Twitter Inc. is changing its Hacked Materials Policy, walking back a set of rules at the heart of its enforcement action this week against a controversial article that included potentially damaging allegations against U.S. presidential candidate Joe Biden.
In a series of tweets, policy chief Vijaya Gadde said that the company will no longer remove hacked content “unless it is directly shared by hackers or those acting in concert with them.” Instead, it “will label Tweets to provide context instead of blocking links from being shared on Twitter.” Gadde said the updated policy will be put in place in the coming days.

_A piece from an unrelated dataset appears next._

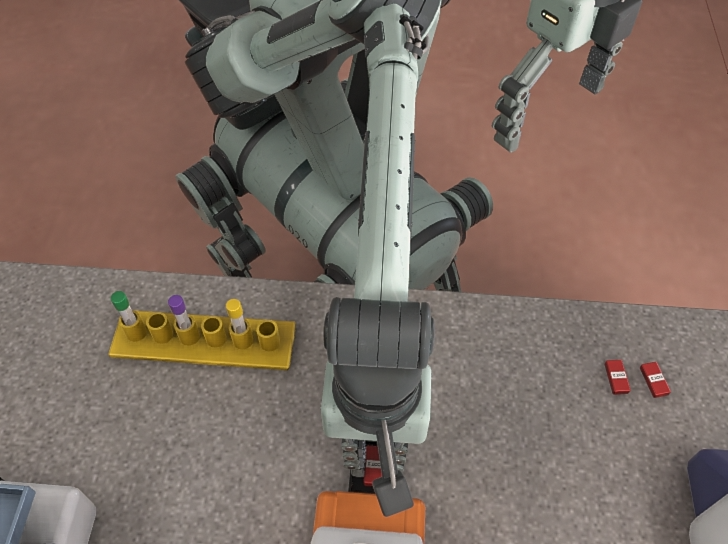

Twitter found itself at center of a political firestorm this week after both it and Facebook Inc. took measures to suppress the sharing of a New York Post article that alleged Biden had improper connections to an executive at a Ukrainian energy firm. Twitter has taken a more aggressive approach in policing President Donald Trump’s use of the service this year, earning it accusations from U.S. Republicans of stifling conservative speech and trying to assist Biden’s campaign.
At one point, the hashtag #TwitterCensorship was trending on the service.

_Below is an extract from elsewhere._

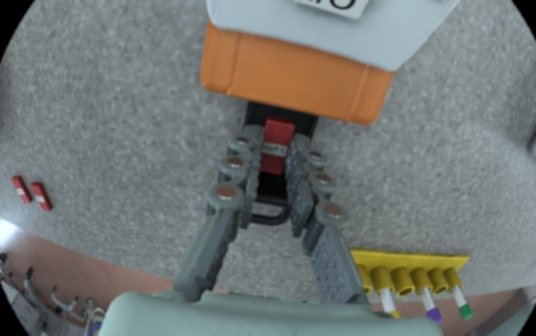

Senate Judiciary Chairman Lindsey Graham and GOP Senator Ted Cruz told reporters Thursday morning that they will vote next Tuesday to subpoena Twitter Chief Executive Officer Jack Dorsey to appear before the committee to answer questions about its policies.
Twitter, like Facebook, has at times struggled to consistently enforce its policies, and both have updated their rules around important issues like voting and health-related misinformation in the run-up to the November U.S. presidential election.
Facebook said it was diminishing the Post story’s reach while it was fact-checked. Twitter blocked some people from sharing links to the story, and those who clicked on links that were shared were blocked from visiting the New York Post website.
A Twitter spokesman said the story would still be blocked on the platform despite the new policy because it contained people’s personal information, such as email addresses. A version of the story without that personal details, though, would be allowed.
Twitter says part of the reason for the change is that it doesn’t want to stifle important journalism in the future. “We want to clarify -- the policy isn’t meant to chill journalistic efforts or whistleblowers,” tweeted the company’s head of communications, Brandon Borrman.
The Hacked Materials Policy in question forbids people from sharing or linking to documents or other materials that were obtained via a hack. Dorsey acknowledged in a tweet on Wednesday that Twitter did a poor job of communicating its policy and reasoning.
“Our communication around our actions on the @nypost article was not great,” the CEO wrote. “And blocking URL sharing via tweet or DM with zero context as to why we’re blocking: unacceptable.”
Compounding the company’s headaches late Thursday was a global outage caused by a technical issue that has since been resolved.